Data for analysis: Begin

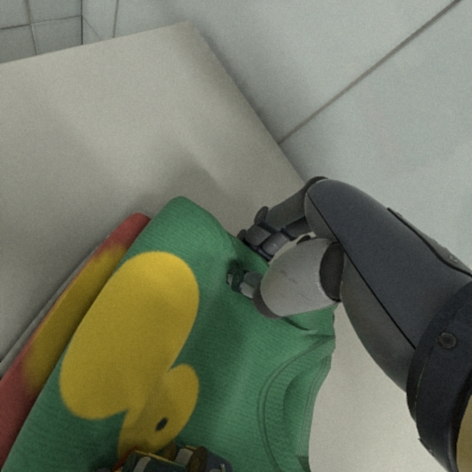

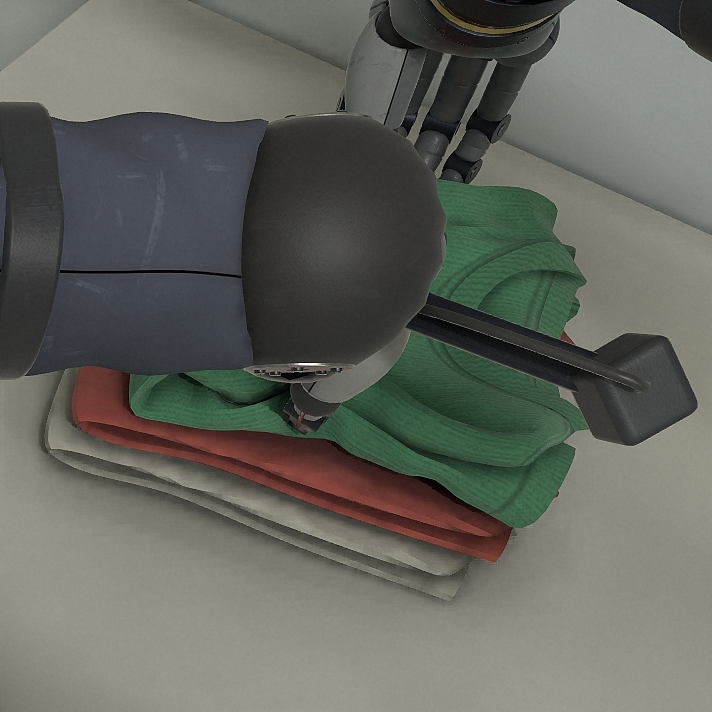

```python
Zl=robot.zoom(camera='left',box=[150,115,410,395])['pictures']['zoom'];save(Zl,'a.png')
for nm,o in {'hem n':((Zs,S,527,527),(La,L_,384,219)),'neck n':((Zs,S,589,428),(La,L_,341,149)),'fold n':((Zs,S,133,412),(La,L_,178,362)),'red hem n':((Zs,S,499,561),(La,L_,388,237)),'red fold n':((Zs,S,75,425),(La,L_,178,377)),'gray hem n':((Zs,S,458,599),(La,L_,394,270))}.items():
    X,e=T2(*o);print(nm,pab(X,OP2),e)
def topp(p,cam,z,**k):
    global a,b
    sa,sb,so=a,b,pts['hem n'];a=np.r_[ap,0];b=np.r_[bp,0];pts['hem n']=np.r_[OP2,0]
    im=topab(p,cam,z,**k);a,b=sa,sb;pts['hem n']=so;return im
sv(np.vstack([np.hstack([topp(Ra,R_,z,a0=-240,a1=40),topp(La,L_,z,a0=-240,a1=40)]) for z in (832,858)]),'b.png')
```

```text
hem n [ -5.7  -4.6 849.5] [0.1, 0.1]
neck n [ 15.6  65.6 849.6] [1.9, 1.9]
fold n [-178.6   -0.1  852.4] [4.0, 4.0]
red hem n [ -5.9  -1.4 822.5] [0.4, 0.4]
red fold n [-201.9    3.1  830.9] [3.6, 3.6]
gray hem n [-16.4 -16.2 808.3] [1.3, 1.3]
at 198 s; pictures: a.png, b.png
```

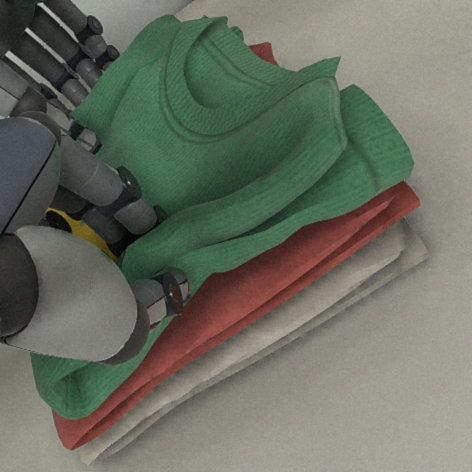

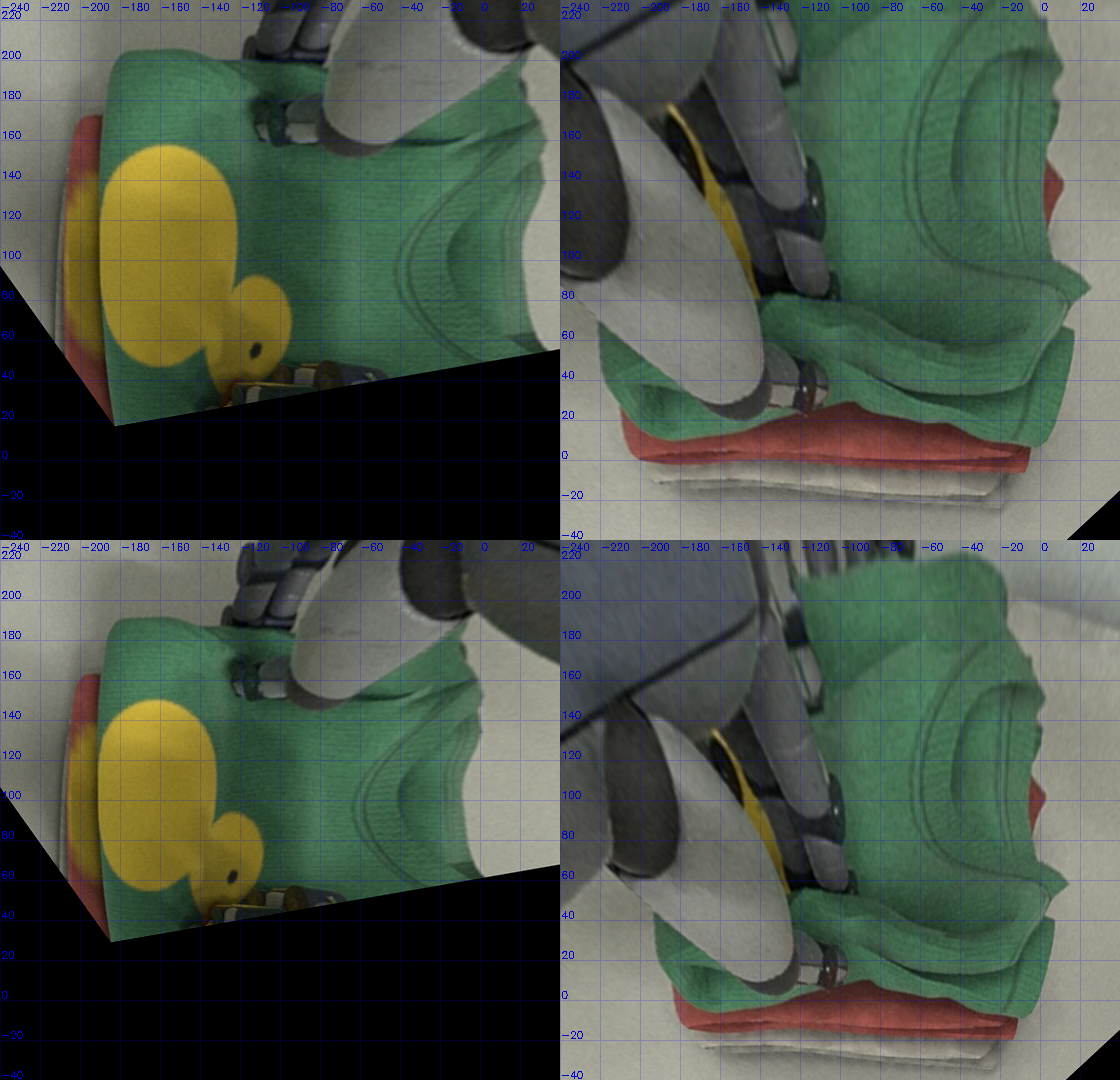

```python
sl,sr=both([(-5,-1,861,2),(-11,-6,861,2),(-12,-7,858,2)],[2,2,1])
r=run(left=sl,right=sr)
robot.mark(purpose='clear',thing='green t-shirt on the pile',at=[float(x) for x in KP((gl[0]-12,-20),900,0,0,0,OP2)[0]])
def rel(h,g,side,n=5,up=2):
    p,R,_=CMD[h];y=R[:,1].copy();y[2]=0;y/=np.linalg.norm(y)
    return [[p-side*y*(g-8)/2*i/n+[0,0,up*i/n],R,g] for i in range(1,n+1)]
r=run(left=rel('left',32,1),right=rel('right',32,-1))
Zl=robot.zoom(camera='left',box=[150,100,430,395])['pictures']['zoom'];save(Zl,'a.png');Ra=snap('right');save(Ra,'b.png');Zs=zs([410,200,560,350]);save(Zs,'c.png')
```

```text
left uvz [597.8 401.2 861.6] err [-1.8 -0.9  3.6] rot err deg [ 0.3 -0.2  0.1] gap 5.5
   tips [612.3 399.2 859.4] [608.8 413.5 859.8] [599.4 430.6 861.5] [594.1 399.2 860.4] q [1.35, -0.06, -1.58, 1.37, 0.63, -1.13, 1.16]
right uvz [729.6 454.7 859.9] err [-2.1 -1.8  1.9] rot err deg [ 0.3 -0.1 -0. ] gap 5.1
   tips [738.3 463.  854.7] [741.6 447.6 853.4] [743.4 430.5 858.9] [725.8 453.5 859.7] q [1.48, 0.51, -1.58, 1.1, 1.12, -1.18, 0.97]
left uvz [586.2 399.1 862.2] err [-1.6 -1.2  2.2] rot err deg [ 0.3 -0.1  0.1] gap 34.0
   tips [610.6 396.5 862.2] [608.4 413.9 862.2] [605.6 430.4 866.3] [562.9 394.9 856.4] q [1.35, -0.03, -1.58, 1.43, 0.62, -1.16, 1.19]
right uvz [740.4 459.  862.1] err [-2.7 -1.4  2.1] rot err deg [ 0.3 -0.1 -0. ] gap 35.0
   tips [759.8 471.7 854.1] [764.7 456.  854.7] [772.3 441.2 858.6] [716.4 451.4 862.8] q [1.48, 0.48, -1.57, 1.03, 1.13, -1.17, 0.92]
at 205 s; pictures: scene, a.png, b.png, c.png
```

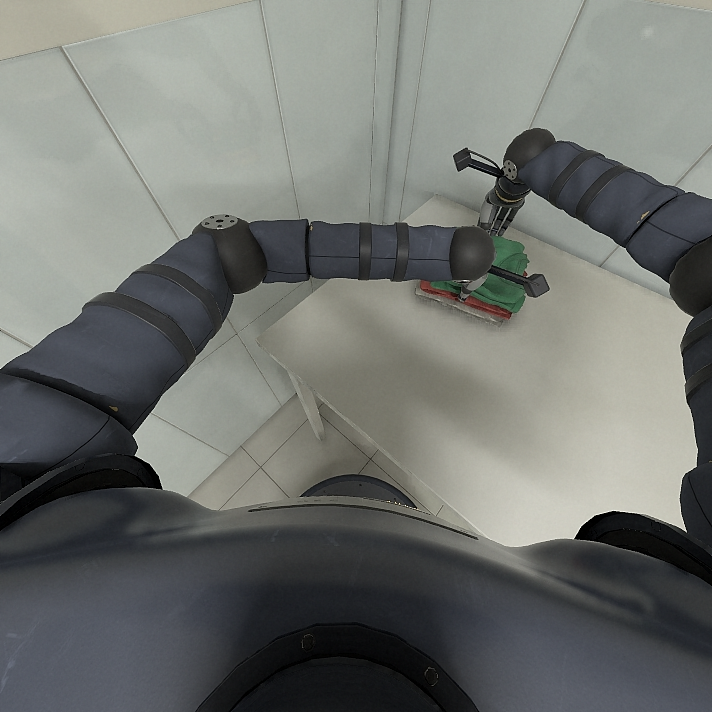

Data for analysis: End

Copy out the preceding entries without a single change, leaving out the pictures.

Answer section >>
```python
Zl=robot.zoom(camera='left',box=[150,115,410,395])['pictures']['zoom'];save(Zl,'a.png')
for nm,o in {'hem n':((Zs,S,527,527),(La,L_,384,219)),'neck n':((Zs,S,589,428),(La,L_,341,149)),'fold n':((Zs,S,133,412),(La,L_,178,362)),'red hem n':((Zs,S,499,561),(La,L_,388,237)),'red fold n':((Zs,S,75,425),(La,L_,178,377)),'gray hem n':((Zs,S,458,599),(La,L_,394,270))}.items():
    X,e=T2(*o);print(nm,pab(X,OP2),e)
def topp(p,cam,z,**k):
    global a,b
    sa,sb,so=a,b,pts['hem n'];a=np.r_[ap,0];b=np.r_[bp,0];pts['hem n']=np.r_[OP2,0]
    im=topab(p,cam,z,**k);a,b=sa,sb;pts['hem n']=so;return im
sv(np.vstack([np.hstack([topp(Ra,R_,z,a0=-240,a1=40),topp(La,L_,z,a0=-240,a1=40)]) for z in (832,858)]),'b.png')
```

```text
hem n [ -5.7  -4.6 849.5] [0.1, 0.1]
neck n [ 15.6  65.6 849.6] [1.9, 1.9]
fold n [-178.6   -0.1  852.4] [4.0, 4.0]
red hem n [ -5.9  -1.4 822.5] [0.4, 0.4]
red fold n [-201.9    3.1  830.9] [3.6, 3.6]
gray hem n [-16.4 -16.2 808.3] [1.3, 1.3]
at 198 s; pictures: a.png, b.png
```



```python
sl,sr=both([(-5,-1,861,2),(-11,-6,861,2),(-12,-7,858,2)],[2,2,1])
r=run(left=sl,right=sr)
robot.mark(purpose='clear',thing='green t-shirt on the pile',at=[float(x) for x in KP((gl[0]-12,-20),900,0,0,0,OP2)[0]])
def rel(h,g,side,n=5,up=2):
    p,R,_=CMD[h];y=R[:,1].copy();y[2]=0;y/=np.linalg.norm(y)
    return [[p-side*y*(g-8)/2*i/n+[0,0,up*i/n],R,g] for i in range(1,n+1)]
r=run(left=rel('left',32,1),right=rel('right',32,-1))
Zl=robot.zoom(camera='left',box=[150,100,430,395])['pictures']['zoom'];save(Zl,'a.png');Ra=snap('right');save(Ra,'b.png');Zs=zs([410,200,560,350]);save(Zs,'c.png')
```

```text
left uvz [597.8 401.2 861.6] err [-1.8 -0.9  3.6] rot err deg [ 0.3 -0.2  0.1] gap 5.5
   tips [612.3 399.2 859.4] [608.8 413.5 859.8] [599.4 430.6 861.5] [594.1 399.2 860.4] q [1.35, -0.06, -1.58, 1.37, 0.63, -1.13, 1.16]
right uvz [729.6 454.7 859.9] err [-2.1 -1.8  1.9] rot err deg [ 0.3 -0.1 -0. ] gap 5.1
   tips [738.3 463.  854.7] [741.6 447.6 853.4] [743.4 430.5 858.9] [725.8 453.5 859.7] q [1.48, 0.51, -1.58, 1.1, 1.12, -1.18, 0.97]
left uvz [586.2 399.1 862.2] err [-1.6 -1.2  2.2] rot err deg [ 0.3 -0.1  0.1] gap 34.0
   tips [610.6 396.5 862.2] [608.4 413.9 862.2] [605.6 430.4 866.3] [562.9 394.9 856.4] q [1.35, -0.03, -1.58, 1.43, 0.62, -1.16, 1.19]
right uvz [740.4 459.  862.1] err [-2.7 -1.4  2.1] rot err deg [ 0.3 -0.1 -0. ] gap 35.0
   tips [759.8 471.7 854.1] [764.7 456.  854.7] [772.3 441.2 858.6] [716.4 451.4 862.8] q [1.48, 0.48, -1.57, 1.03, 1.13, -1.17, 0.92]
at 205 s; pictures: scene, a.png, b.png, c.png
```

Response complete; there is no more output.